Alors qu’une campagne de recensement va démarrer en Occitanie, les derniers chiffres de l’Insee témoignent du dynamisme de la population qui atteint 5,83 millions de personnes. Avec cependant quelques nuances, comme l’explique la directrice régionale de l’institut Caroline (...)

Caroline Jamet, vous êtes directrice régionale Occitanie de l’Insee. Quel est l’objectif de ce recensement ?
L’objectif est de recenser les populations légales car ce sont sur ces chiffres que sont attribuées les DGF (dotations globales de fonctionnement) aux communes. Ensuite les chiffres du recensement permettent de disposer d’informations précises sur la composition des ménages et des familles qui servent ensuite à acter la mise en place de nouveaux équipements ou d’infrastructures de transport.

Quelle est la situation de la région d’Occitanie ?
L’Occitanie est dynamique car elle possède deux métropoles. Sur la période 2011/2016 elle enregistre une augmentation de population de 0,8%, soit 47.000 habitants, ce qui représente l’équivalent d’une ville comme Albi en plus sur le territoire. Même si on enregistre un léger tassement par rapport à la période précédente (+1% de population entre 2006 et 2011), cette augmentation est deux fois plus importante qu’au niveau national ! Enfin les deux capitales de la région voient leur population augmenter : Toulouse a gagné 5600 habitants par an (+1,3%) sur la période 2011/2016, +9400 habitants pour la Métropole, tandis qu’à Montpellier, c’est + 3000 habitants pour la ville et + 7650 habitants au niveau de la Métropole soit une augmentation de 1,7%.
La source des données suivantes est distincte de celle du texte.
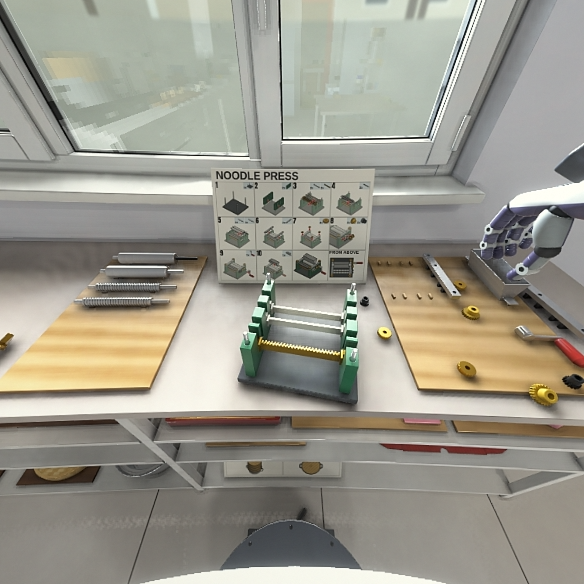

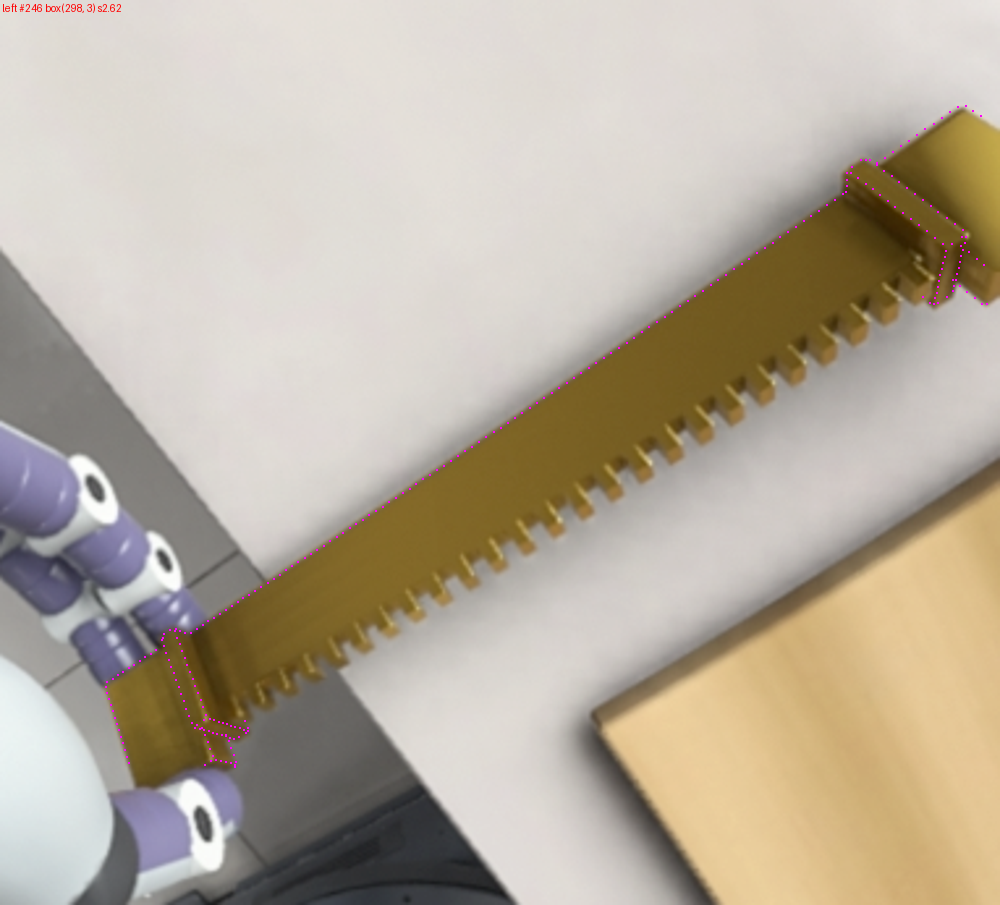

Cette attractivité se retrouve autour des métropoles ?
Le bilan est contrasté. Les inercommunalités autour de Montpellier affichent un gain de population, tandis que celles situées près de Toulouse affichent des résultats différents. Certaines enregistrent des augmentations (Sicoval, Save Touch, Coteaux de Bellevue), tandis que d’autres (Muretain, Frontonnais, Terres du Lauragais) voient leur population augmenter mais de façon moins importante. Par exemple sur la communauté Save, Garonne et Coteaux de Cadours, on enregistre une baisse de 2% de la population.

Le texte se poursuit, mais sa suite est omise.